Why does Python list of lists behave differently depending on their declaration?

Question

I am trying to create a list inside another list in Python. I noticed that depending on the declaration the final (outer) list behaves differently.

I tried to create list of lists in two different ways. Both cases gave me varies results.

#Case 1
def test():
    lt1 = lt2 = list()
    for i in range(0, 10):
        for j in range(0, 2):
            lt1.append(j);
        lt2.append(lt1);
        lt1 = [];
    print (lt2)

if __name__ == "__main__":
    test()

#Case 2
def test():
    lt1 = list()
    lt2 = list()
    for i in range(0, 10):
        for j in range(0, 2):
            lt1.append(j);
        lt2.append(lt1);
        lt1 = [];
    print (lt2)

if __name__ == "__main__":
    test()

In case 1 the output is [0, 1, [...], [0, 1], [0, 1], [0, 1], [0, 1], [0, 1], [0, 1], [0, 1], [0, 1], [0, 1]]

In case 2 the output is [[0, 1], [0, 1], [0, 1], [0, 1], [0, 1], [0, 1], [0, 1], [0, 1], [0, 1], [0, 1]] which is the expected answer for my implementation.

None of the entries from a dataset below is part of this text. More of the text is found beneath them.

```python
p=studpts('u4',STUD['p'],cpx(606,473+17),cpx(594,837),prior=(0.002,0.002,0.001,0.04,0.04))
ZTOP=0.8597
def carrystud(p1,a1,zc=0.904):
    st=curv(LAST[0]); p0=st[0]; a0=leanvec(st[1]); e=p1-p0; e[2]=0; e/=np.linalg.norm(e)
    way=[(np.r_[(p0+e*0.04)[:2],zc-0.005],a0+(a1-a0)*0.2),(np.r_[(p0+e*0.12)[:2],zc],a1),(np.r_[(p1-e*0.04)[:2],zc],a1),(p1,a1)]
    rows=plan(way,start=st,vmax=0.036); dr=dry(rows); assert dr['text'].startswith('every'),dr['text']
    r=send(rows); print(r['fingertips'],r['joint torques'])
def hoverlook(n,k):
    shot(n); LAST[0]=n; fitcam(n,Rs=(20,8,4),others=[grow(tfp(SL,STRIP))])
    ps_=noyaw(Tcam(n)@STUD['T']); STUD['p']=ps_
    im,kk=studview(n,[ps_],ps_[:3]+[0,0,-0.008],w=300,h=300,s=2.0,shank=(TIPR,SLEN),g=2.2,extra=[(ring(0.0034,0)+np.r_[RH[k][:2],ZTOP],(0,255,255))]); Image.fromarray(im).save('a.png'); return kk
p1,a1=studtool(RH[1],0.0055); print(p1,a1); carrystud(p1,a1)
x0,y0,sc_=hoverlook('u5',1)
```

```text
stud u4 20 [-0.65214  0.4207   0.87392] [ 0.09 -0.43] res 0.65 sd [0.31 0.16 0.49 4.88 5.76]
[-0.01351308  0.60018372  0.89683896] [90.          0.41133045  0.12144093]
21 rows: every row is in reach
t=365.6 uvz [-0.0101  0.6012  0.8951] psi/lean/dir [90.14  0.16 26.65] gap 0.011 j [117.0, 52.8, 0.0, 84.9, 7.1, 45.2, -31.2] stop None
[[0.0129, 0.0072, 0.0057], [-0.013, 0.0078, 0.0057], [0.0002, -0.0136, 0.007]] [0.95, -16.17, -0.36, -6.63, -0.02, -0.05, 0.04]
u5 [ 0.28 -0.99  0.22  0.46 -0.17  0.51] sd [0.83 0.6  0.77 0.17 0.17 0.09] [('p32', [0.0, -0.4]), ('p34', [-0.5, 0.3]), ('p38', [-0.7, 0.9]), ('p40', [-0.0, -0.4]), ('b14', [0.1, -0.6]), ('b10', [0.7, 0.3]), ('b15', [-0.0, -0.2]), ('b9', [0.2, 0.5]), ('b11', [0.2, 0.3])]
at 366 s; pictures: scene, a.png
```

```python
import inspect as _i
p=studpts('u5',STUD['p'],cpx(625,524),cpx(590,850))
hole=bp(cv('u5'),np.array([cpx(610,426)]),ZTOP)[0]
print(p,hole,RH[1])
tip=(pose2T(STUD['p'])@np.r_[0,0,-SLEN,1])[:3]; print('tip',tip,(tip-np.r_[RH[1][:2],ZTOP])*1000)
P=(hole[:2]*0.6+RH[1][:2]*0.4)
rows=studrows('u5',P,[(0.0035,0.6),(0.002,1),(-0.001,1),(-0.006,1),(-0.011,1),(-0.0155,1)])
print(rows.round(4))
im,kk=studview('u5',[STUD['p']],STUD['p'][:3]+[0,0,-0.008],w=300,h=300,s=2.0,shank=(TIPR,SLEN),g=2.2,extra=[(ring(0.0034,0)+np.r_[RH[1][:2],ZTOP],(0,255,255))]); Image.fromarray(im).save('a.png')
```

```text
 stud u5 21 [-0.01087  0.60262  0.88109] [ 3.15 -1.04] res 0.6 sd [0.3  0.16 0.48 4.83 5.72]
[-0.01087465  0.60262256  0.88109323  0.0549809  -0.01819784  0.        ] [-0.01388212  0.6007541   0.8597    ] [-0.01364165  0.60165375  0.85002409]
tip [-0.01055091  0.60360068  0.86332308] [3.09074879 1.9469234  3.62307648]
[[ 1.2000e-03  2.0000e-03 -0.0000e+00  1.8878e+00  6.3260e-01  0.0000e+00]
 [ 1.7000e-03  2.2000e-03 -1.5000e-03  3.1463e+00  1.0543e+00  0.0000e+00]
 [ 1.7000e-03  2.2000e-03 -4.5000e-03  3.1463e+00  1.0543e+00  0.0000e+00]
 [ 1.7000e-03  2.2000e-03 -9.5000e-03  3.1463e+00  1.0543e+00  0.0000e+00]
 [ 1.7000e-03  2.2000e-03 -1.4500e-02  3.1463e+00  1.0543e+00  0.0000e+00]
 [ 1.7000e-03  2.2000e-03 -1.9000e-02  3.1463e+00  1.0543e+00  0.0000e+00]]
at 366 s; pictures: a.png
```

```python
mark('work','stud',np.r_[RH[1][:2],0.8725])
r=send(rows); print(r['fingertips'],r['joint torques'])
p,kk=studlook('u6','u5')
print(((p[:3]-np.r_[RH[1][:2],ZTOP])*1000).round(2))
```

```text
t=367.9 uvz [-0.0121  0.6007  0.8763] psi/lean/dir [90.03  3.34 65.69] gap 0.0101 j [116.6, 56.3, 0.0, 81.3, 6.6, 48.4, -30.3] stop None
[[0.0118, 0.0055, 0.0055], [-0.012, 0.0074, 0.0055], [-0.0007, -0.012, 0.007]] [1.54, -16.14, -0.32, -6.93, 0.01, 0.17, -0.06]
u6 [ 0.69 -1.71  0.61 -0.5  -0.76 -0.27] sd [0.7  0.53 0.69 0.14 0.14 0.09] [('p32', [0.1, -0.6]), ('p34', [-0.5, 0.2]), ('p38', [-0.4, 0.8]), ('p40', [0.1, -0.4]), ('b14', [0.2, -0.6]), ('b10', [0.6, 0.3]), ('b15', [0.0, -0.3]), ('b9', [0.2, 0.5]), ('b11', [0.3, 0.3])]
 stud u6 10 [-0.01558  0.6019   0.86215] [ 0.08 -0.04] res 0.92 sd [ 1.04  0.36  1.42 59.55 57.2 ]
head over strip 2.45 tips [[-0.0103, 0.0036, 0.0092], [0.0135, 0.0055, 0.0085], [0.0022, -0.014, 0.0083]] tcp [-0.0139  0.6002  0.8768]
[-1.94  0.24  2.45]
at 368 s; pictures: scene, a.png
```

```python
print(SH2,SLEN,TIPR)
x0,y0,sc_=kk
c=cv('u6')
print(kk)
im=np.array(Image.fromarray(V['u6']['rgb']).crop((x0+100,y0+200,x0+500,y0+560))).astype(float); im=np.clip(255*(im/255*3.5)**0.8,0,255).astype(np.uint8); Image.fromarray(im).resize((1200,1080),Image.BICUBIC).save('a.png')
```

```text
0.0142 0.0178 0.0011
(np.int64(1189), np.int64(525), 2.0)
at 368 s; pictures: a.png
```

I wanted to know why the first code snippet acts differently.

Answer 1

It's because of the first line:

>>> a = b = []
>>> a
[]
>>> b
[]
>>> a is b
True
>>> a = []
>>> b = []
>>> a is b
False
>>> 

With one line as in case 1, it contains the same object, so:

>>> a = b = []
>>> a.append(1)
>>> a
[1]
>>> b
[1]
>>> 

Which doesn't happen with two lines:

>>> a = []
>>> b = []
>>> a.append(1)
>>> a
[1]
>>> b
[]
>>> 

So simply because the first line of case 1 has a and b that are the exact same objects, unlike the second case's fist line, that are same values, but different id ( id(a) == id(b) is the same as a is b ).